Thorn Electrical Industries Limited was a British electrical engineering company. It was listed on the London Stock Exchange, and also a past constituent of the FTSE 100 Index.

Thorn was named after the Austrian-born businessman Sir Jules Thorn, who migrated to the UK in 1923 and established the Electric Lamp Service Company, trading in electrical appliances, in 1926. Two years later, the business was incorporated and continued to steadily grow. Following the acquisition of the Atlas Lamp Works company in 1932, the firm started producing light bulbs at a factory in Edmonton. In 1936, Thorn started the domestic distribution of radios on behalf of the Ferguson Radio Corporation, which it ultimately acquired ten years later. It established DER in 1939 to manufacture televisions. Within three years of the Second World War's conclusion, the company had 2,400 employees working across multiple factories, producing lamps, lighting fittings, radios, and televisions amongst other domestic appliances.

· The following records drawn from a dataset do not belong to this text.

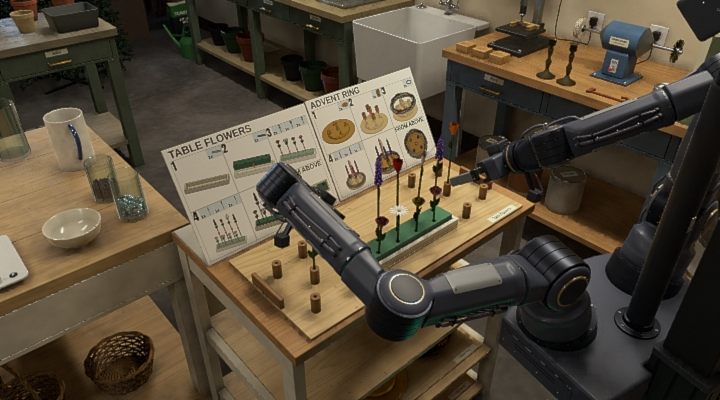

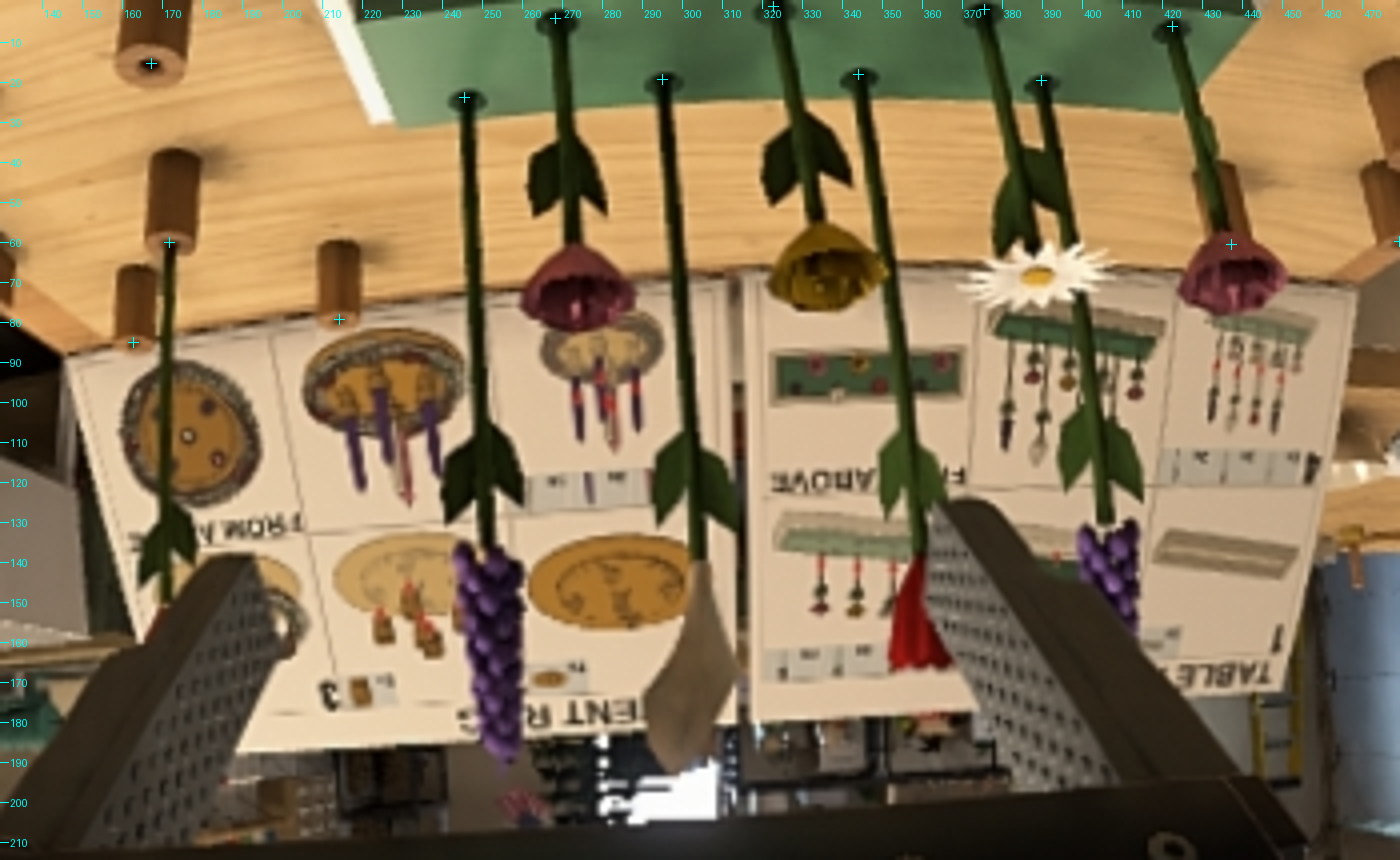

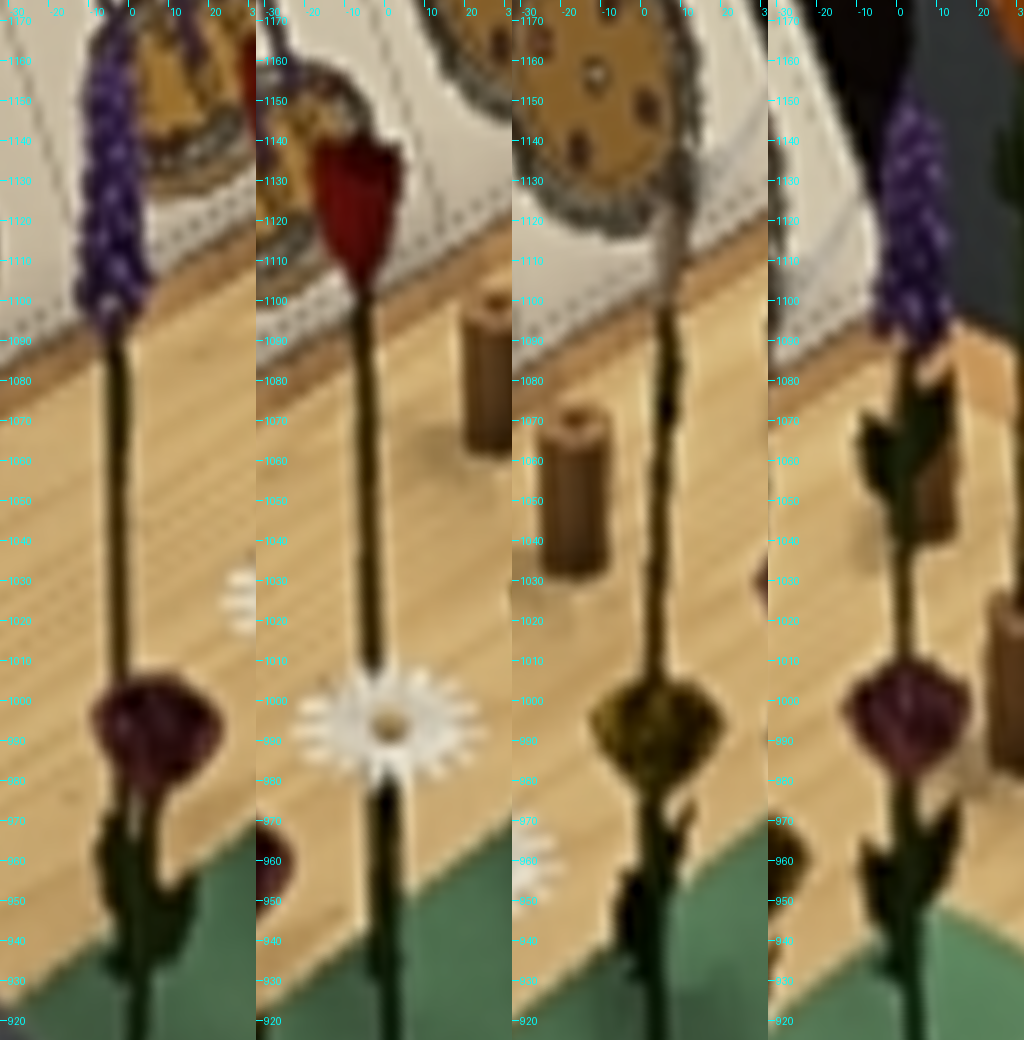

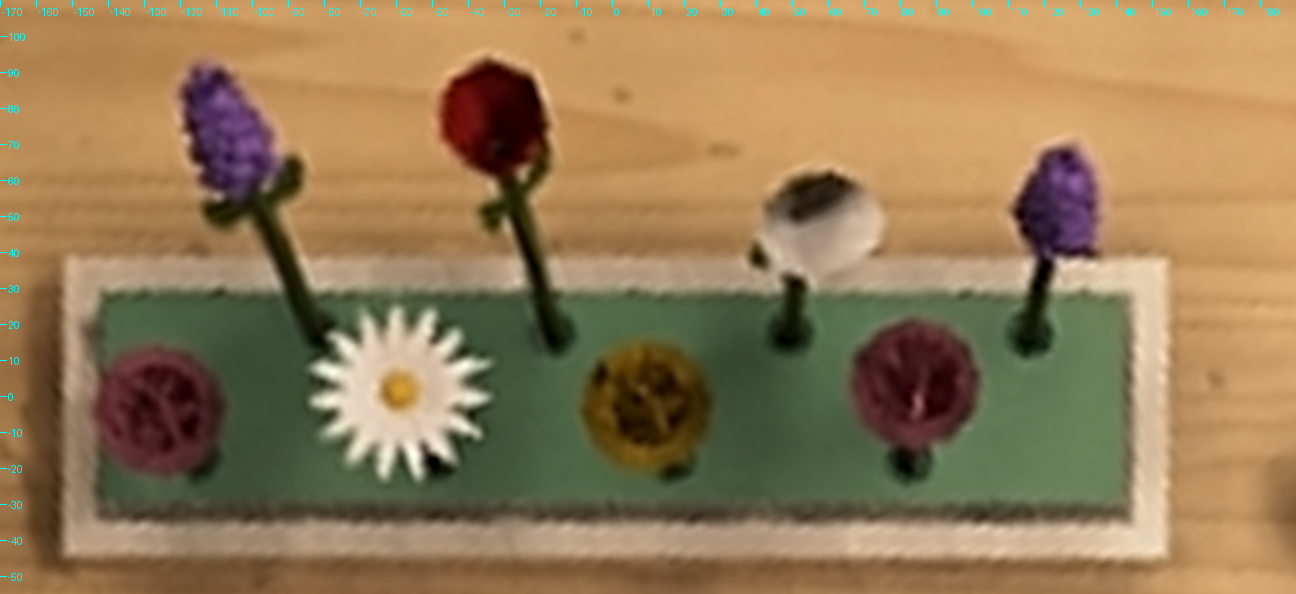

Further expansion of Thorn took place during the 1950s, striking deals with both the US-based Bendix Aviation Corporation and the transnational conglomerate EMI Group to produce products on their behalf, as well as the acquisition of Philco's British interests. During 1961, Ultra Electronics's consumer electronics interests were integrated with Thorn. Three years later, Thorn merged its lighting interests with those of Associated Electrical Industries (AEI) to form British Lighting Industries. In 1968, Thorn acquired Radio Rentals in exchange for £180 million, and completed a hostile takeover of the domestic appliance specialist Kenwood Manufacturing. That year, the company operated in excess of fifty factories across the UK as well as eight furth plants overseas. The American company General Telephone and Electronics (GTE) also held a large interest in the company around this time.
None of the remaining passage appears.